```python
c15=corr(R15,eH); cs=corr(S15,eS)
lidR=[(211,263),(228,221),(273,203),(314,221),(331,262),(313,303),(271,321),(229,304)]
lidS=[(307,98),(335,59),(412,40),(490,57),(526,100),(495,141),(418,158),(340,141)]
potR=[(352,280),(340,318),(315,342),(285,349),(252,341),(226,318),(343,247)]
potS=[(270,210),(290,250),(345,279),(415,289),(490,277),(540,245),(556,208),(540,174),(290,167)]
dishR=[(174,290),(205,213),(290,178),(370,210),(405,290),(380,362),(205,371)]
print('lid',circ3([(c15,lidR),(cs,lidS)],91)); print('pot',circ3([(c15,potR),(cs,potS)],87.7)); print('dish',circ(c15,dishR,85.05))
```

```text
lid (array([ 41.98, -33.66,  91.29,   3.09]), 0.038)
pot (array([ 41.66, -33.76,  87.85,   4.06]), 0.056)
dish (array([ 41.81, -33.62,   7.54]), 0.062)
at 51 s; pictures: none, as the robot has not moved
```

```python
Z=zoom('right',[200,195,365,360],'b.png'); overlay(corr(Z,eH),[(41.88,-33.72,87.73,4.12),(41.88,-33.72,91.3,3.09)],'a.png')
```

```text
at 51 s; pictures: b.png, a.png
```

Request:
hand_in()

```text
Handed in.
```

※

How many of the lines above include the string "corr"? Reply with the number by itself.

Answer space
2